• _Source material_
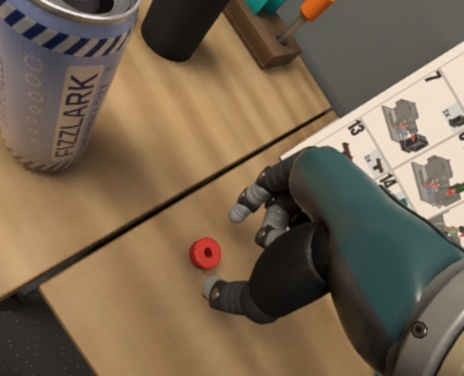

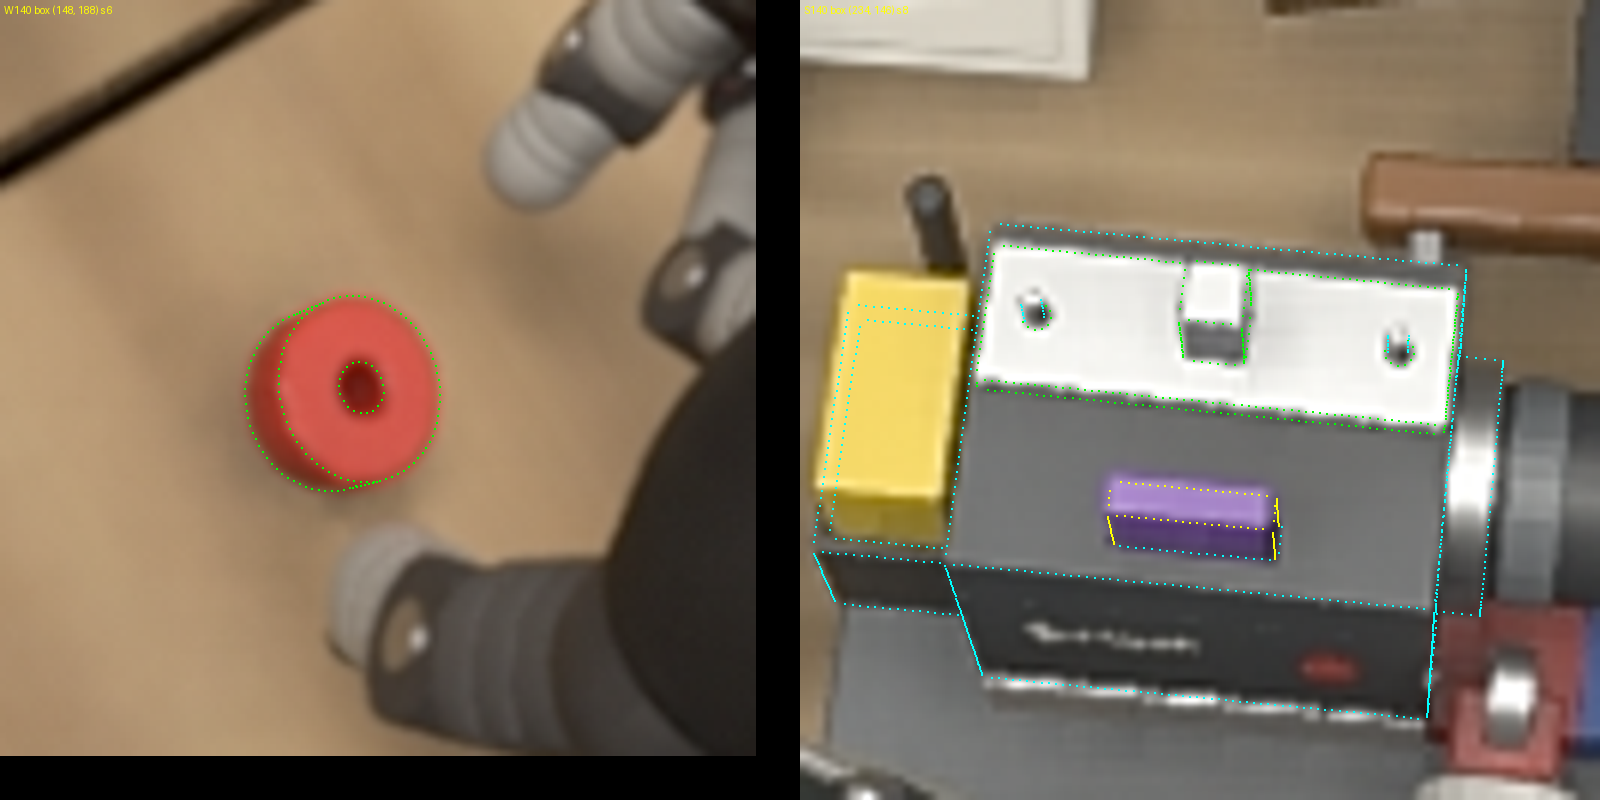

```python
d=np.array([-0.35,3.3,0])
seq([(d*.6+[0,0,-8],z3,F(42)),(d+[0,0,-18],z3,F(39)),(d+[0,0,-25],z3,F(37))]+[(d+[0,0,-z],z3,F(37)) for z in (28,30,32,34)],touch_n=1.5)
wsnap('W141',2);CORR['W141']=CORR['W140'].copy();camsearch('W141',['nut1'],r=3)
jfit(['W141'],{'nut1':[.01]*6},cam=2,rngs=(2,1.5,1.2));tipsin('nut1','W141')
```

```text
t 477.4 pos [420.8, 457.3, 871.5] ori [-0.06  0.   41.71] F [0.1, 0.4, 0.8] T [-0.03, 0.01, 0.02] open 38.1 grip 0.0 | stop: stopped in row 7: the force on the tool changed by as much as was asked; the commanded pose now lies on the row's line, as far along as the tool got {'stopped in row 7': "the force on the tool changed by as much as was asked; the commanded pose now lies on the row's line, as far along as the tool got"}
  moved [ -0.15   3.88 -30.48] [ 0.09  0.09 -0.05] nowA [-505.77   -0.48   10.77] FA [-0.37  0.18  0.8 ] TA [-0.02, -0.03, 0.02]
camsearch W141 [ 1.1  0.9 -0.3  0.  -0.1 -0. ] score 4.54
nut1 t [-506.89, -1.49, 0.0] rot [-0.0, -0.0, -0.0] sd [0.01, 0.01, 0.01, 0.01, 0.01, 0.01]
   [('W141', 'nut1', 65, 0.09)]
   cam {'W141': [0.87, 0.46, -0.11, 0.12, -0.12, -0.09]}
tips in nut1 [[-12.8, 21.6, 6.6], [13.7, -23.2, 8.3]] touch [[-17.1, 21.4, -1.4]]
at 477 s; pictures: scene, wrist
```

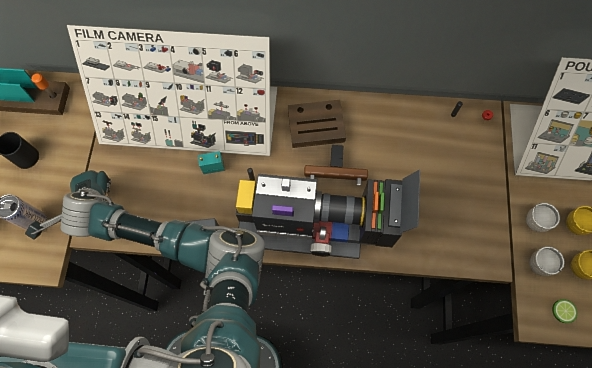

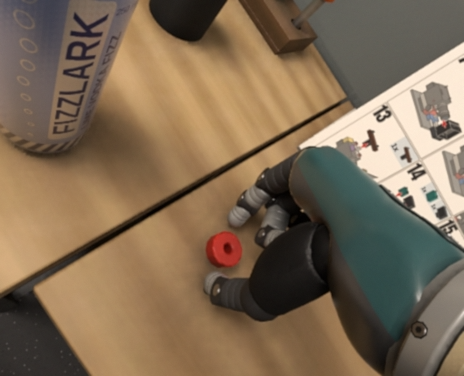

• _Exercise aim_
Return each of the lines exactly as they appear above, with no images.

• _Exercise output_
```python
d=np.array([-0.35,3.3,0])
seq([(d*.6+[0,0,-8],z3,F(42)),(d+[0,0,-18],z3,F(39)),(d+[0,0,-25],z3,F(37))]+[(d+[0,0,-z],z3,F(37)) for z in (28,30,32,34)],touch_n=1.5)
wsnap('W141',2);CORR['W141']=CORR['W140'].copy();camsearch('W141',['nut1'],r=3)
jfit(['W141'],{'nut1':[.01]*6},cam=2,rngs=(2,1.5,1.2));tipsin('nut1','W141')
```

```text
t 477.4 pos [420.8, 457.3, 871.5] ori [-0.06  0.   41.71] F [0.1, 0.4, 0.8] T [-0.03, 0.01, 0.02] open 38.1 grip 0.0 | stop: stopped in row 7: the force on the tool changed by as much as was asked; the commanded pose now lies on the row's line, as far along as the tool got {'stopped in row 7': "the force on the tool changed by as much as was asked; the commanded pose now lies on the row's line, as far along as the tool got"}
  moved [ -0.15   3.88 -30.48] [ 0.09  0.09 -0.05] nowA [-505.77   -0.48   10.77] FA [-0.37  0.18  0.8 ] TA [-0.02, -0.03, 0.02]
camsearch W141 [ 1.1  0.9 -0.3  0.  -0.1 -0. ] score 4.54
nut1 t [-506.89, -1.49, 0.0] rot [-0.0, -0.0, -0.0] sd [0.01, 0.01, 0.01, 0.01, 0.01, 0.01]
   [('W141', 'nut1', 65, 0.09)]
   cam {'W141': [0.87, 0.46, -0.11, 0.12, -0.12, -0.09]}
tips in nut1 [[-12.8, 21.6, 6.6], [13.7, -23.2, 8.3]] touch [[-17.1, 21.4, -1.4]]
at 477 s; pictures: scene, wrist
```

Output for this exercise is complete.